Re: [myhdl-list] Actel/Microsemi IGLOO nano starter kit

[Jan C. <jan...@mu...>]

On 10/05/12 21:06, Norbo wrote:
    . . .
> funny i just completed my UART Design:

Excellent, there's much more to it than mine!  However, it didn't 
survive the fast dispatch and email shredding, so I've attached a 
zipped copy that runs. It has re-joined lines, odd tab chars 
removed, and an edit in the toVHDL line.

I'll polish mine & zip it up soon,  Jan Coombs.
-- 

Re: [myhdl-list] Actel/Microsemi IGLOO nano starter kit

[Norbo <Nor...@gm...>]

Am 10.05.2012, 23:53 Uhr, schrieb Jan Coombs  
<jan...@mu...>:

> On 10/05/12 21:06, Norbo wrote:
>     . . .
>> funny i just completed my UART Design:
>
> Excellent, there's much more to it than mine!  However, it didn't
> survive the fast dispatch and email shredding, so I've attached a
> zipped copy that runs. It has re-joined lines, odd tab chars
> removed, and an edit in the toVHDL line.

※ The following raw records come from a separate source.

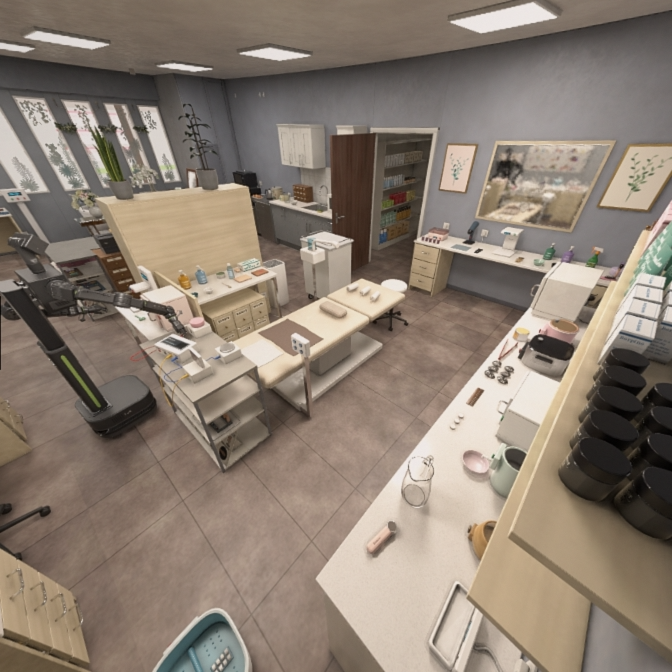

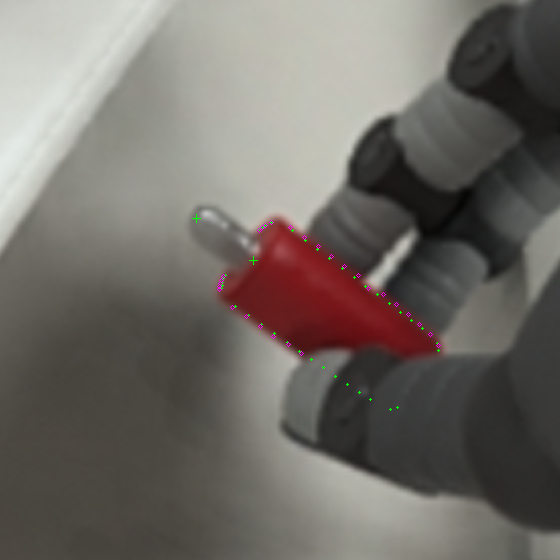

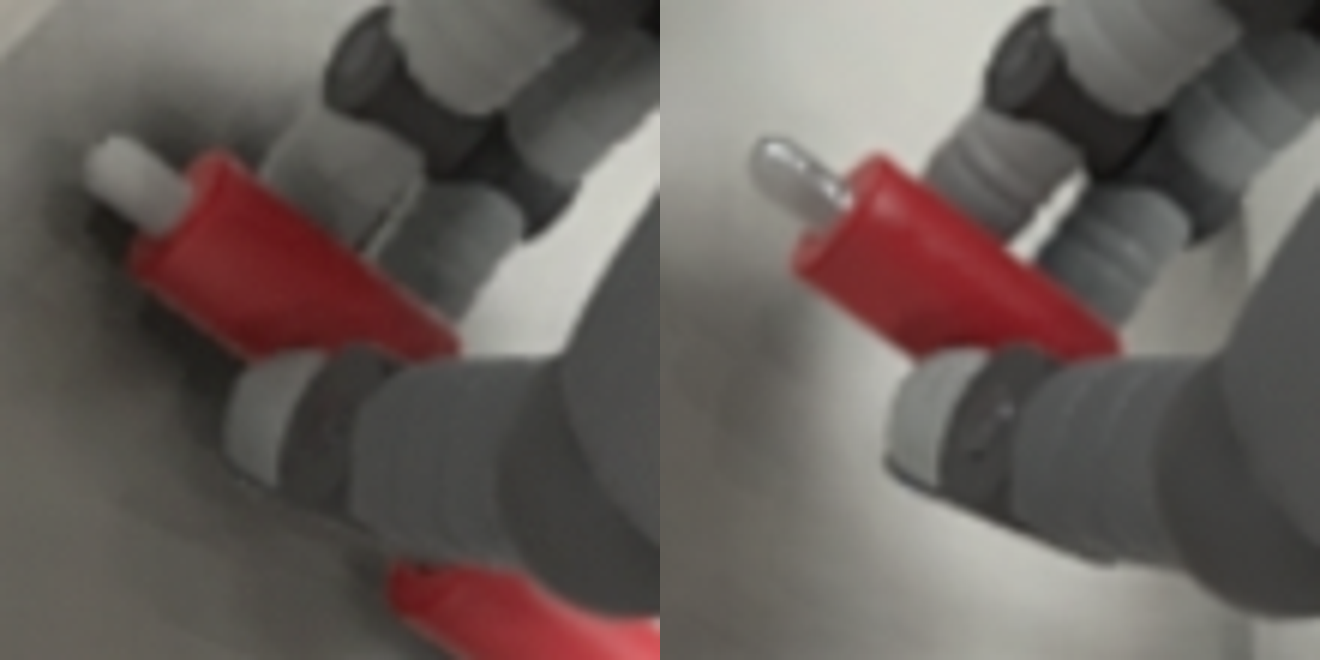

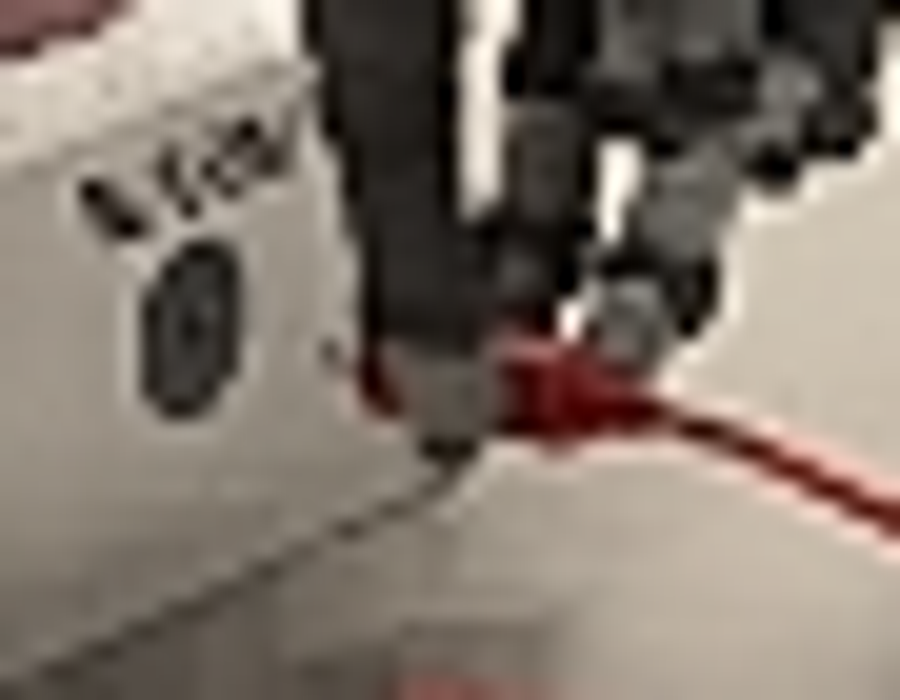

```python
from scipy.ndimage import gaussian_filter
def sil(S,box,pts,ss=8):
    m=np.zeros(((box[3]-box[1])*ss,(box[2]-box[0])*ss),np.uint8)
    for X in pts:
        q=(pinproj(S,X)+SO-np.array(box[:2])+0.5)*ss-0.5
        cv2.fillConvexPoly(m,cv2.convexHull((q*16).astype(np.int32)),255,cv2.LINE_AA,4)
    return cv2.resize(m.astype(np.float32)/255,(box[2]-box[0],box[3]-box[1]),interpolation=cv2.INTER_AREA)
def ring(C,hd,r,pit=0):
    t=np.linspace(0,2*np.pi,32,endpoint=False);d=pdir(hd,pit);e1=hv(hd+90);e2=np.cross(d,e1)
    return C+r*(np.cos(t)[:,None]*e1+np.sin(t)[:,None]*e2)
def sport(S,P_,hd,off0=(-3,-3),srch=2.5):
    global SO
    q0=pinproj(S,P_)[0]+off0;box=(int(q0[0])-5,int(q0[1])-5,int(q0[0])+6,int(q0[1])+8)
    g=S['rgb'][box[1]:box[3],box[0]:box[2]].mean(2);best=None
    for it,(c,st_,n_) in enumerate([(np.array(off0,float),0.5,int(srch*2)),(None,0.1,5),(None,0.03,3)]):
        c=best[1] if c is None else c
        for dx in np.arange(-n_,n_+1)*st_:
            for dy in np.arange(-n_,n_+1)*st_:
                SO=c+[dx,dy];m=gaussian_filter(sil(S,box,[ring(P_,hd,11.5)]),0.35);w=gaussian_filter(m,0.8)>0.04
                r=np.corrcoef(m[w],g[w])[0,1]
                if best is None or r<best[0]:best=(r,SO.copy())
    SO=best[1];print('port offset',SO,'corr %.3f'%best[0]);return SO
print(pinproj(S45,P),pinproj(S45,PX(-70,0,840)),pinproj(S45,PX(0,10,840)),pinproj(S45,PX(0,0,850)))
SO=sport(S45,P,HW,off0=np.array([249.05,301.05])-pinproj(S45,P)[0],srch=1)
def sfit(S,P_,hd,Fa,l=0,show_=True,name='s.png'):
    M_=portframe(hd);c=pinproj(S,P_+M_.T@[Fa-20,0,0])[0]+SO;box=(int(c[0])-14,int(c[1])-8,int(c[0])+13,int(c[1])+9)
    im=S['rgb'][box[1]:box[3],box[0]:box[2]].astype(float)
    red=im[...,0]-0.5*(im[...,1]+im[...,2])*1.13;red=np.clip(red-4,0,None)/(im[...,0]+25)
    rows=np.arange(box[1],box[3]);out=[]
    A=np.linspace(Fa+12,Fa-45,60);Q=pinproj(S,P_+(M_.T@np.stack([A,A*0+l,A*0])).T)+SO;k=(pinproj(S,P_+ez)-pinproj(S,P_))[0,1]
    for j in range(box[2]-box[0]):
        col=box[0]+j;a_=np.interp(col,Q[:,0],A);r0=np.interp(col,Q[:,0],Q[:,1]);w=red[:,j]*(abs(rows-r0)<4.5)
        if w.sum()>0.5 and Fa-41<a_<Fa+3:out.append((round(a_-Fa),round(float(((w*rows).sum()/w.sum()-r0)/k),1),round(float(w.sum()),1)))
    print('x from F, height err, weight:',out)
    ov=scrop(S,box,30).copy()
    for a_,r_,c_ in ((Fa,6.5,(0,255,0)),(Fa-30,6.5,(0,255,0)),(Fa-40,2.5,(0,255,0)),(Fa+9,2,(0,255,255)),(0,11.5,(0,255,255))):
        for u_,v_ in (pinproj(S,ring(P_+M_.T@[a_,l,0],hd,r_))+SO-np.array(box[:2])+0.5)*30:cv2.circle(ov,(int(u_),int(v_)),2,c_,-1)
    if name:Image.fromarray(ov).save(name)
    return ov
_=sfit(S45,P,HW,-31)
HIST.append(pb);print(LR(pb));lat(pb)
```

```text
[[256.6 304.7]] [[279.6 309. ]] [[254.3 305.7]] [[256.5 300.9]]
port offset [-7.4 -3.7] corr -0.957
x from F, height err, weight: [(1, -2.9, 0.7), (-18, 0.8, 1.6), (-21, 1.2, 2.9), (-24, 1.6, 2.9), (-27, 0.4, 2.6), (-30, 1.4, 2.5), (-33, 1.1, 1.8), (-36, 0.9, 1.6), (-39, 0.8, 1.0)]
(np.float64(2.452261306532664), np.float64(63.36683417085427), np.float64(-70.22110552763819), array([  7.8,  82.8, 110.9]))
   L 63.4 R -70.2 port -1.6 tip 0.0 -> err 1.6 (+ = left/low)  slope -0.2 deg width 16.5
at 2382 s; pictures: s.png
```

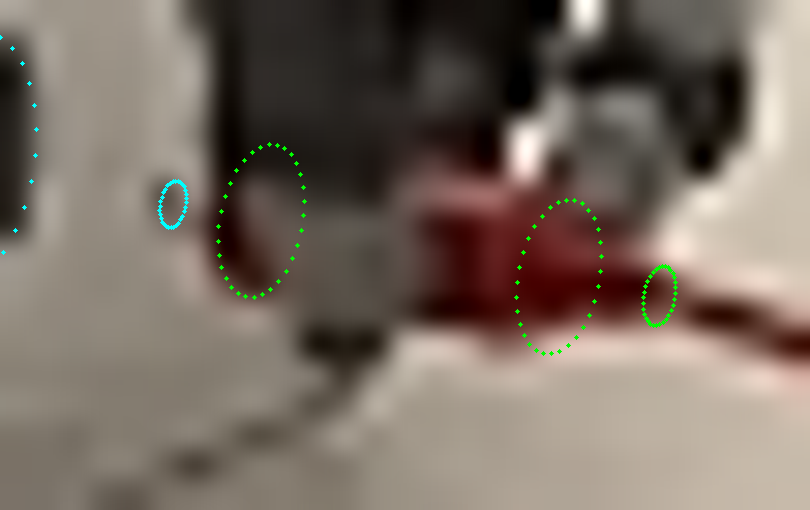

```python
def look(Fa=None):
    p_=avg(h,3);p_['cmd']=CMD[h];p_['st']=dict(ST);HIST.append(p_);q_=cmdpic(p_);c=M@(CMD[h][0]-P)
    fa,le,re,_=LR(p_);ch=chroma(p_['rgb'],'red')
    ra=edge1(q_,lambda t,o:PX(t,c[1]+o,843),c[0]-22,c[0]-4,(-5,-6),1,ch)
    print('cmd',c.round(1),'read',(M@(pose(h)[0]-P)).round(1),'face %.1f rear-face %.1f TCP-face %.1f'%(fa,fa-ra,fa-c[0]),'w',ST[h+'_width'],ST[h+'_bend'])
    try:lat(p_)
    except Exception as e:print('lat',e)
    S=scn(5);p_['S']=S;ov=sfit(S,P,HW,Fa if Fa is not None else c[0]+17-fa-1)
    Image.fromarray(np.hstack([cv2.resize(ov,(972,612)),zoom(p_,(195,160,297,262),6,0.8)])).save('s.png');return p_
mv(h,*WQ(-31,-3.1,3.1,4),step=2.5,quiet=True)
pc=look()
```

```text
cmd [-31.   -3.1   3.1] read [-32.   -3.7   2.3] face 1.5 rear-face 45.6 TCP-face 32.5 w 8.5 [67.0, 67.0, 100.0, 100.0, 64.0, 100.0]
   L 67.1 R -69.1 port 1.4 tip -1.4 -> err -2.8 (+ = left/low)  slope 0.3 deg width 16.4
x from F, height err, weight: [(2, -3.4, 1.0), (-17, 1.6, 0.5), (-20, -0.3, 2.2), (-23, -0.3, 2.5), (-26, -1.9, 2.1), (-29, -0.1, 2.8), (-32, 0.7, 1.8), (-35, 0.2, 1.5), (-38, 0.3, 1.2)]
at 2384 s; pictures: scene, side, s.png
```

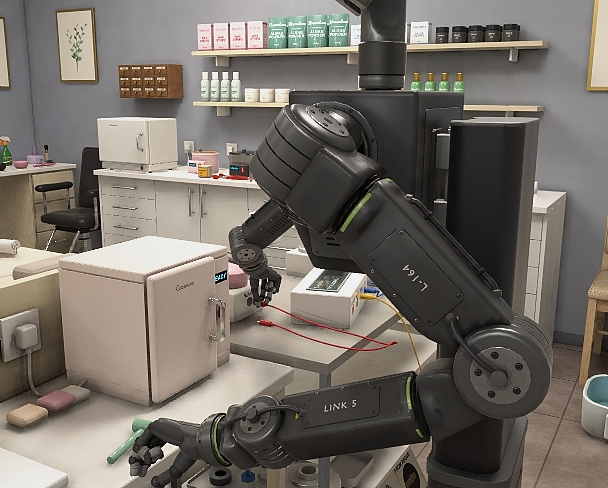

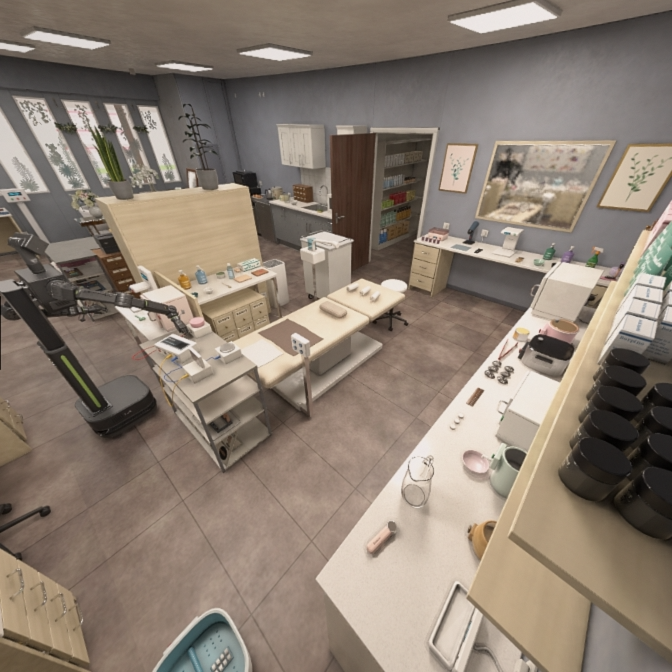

There seems to be an indentation error somewhere (i didnt figured out  
where),
it doesnt runs to the end of Simulation
where it prints: "End of Simulation, simulation succesfull!"
fixed also this: ** ToVHDLWarning: Output port is read internally:  
oWrBuffer_full
and removed the tabs.

greetings
Norbo